Another issue that the NAIC tackled was compensation of insurance agents. Agents did not want their commissions treated as administrative expenses because insurers likely would trim those payments if they were counted that way. But NAIC decided it did not have the flexibility under the law to count commissions as anything other than administrative spending.

Commissioners did agree, however, to ask HHS to establish a working group to address agent compensation. The National Association of Insurance and Financial Advisors issued a statement praising the commissioners for that action.

NAIFA President Terry K. Headley said that "while disappointed the NAIC did not believe it has the authority to modify the MLR definition to accommodate agent commissions, NAIFA is hopeful that the NAIC and HHS will side with consumers by recognizing that agents need to be compensated for the vital assistance they provide consumers in managing day-to-day health care issues."

Insurers Wanted Transition
Ignagni said that the recommendations would undermine the key goal of the overhaul law, improving access to insurance while minimizing disruption to the existing insurance market. "We are concerned that the current draft proposal will create unintended consequences," she said.

AHIP also emphasized the importance of having NAIC suggest regulations establishing transition periods to ease compliance burdens and complained that the recommendations took too narrow a view of what constitutes quality improvement spending that can be counted under the MLR rule as medical care.

At a press briefing after the vote, one key commissioner said the NAIC knows fully that some insurers may have a tough time meeting the standards being set.

"This is placing on [insurers] some pretty stringent requirements," Kansas Insurance Commissioner Sandy Praeger said. Praeger chaired one of two main NAIC committees overseeing the development of the recommendations.

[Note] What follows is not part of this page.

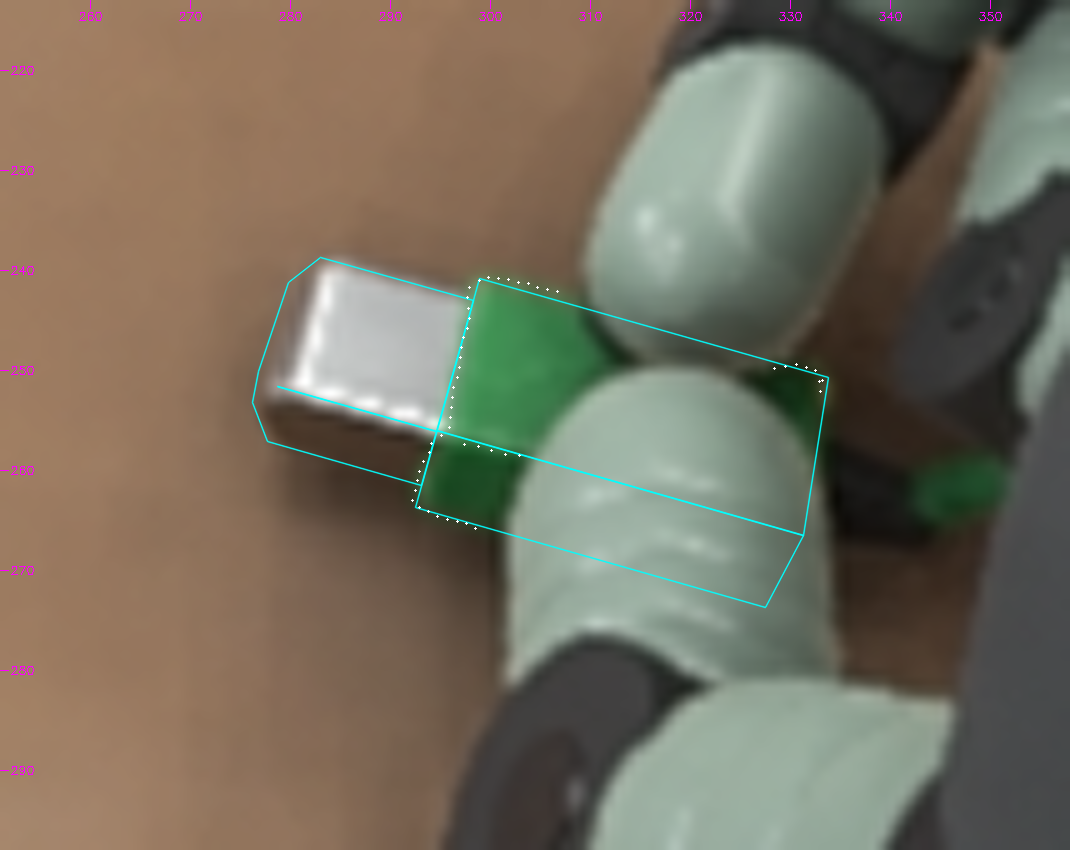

"There are some companies that probably in the current environment operate below these new established standards," Praeger added. "I think that most [commissioners] feel that the large group market is not going to have much difficulty complying with the 85 percent, but in the individual and small group market where you have a really small book of business there might be some difficulty."

A longtime health insurance executive who requested anonymity in order to speak more freely predicted that Sebelius, who earlier in her career served as the insurance commissioner in Kansas, would ease the impact of the rule on markets where a it looked like a significant number of insurers would drop out.

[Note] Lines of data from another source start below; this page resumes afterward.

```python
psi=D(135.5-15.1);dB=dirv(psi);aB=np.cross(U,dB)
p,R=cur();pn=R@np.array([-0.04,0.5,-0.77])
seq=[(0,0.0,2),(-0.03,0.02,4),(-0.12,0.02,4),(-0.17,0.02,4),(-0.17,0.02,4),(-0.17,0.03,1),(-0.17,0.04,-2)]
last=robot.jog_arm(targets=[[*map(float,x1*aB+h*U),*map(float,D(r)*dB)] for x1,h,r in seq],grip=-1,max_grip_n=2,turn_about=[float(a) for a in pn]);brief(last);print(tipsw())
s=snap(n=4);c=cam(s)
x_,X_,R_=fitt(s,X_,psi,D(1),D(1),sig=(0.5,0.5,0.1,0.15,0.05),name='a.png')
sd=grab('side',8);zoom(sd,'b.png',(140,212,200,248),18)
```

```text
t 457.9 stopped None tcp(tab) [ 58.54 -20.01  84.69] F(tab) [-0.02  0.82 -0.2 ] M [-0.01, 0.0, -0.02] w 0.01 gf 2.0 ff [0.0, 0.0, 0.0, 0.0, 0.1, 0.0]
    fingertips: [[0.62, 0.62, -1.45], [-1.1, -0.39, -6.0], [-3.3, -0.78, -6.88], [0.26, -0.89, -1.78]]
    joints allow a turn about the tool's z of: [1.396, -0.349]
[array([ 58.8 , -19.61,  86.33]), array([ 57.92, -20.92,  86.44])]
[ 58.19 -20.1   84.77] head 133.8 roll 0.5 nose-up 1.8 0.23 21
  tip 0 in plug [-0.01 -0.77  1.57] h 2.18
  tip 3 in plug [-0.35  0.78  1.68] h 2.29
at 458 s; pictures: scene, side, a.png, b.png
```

NAIC "did not issue transition regs, but on the other hand, the secretary has flexibility to issue waivers," the executive said. "It's highly unlikely she would ignore waiver requests where the insurance commissioner or the governor said: 'We need a waiver or the market could be severely disrupted.'"

"She's a former insurance commissioner and really understands these issues, the source said. "On the other hand, she's going to make states justify such requests."

Praise for ruling
Sen. John D. Rockefeller IV, who authored the MLR portion of the overhaul law, and Health Care for America Now (HCAN), a consumer group, praised the NAIC decision.

"Because of this strong standard, health insurance companies across the country will not be able to take advantage of people in states with weaker consumer protections,'' Rockefeller, D-W.Va., said in a statement. "And, those companies that fail to meet the benchmark will be held accountable—if they are overcharging, they will be required to increase benefits, lower premiums, or pay rebates directly to consumers.''

The senator pointed to a report last week by Citigroup Investment Research health analyst Carl McDonald who estimated that had just the minimum MLR rule been in effect for 2010, consumer rebates would have totaled nearly $900 million.

HCAN Executive Director Ethan Rome called the NAIC decision "an important milestone in the implementation of the Affordable Care Act.

"After HHS adopts the commissioners' recommendations, the formal rule will end the insurance companies' practice of spending too few premium dollars on actual medical services even as they deny people the health care they need and charge us more and more."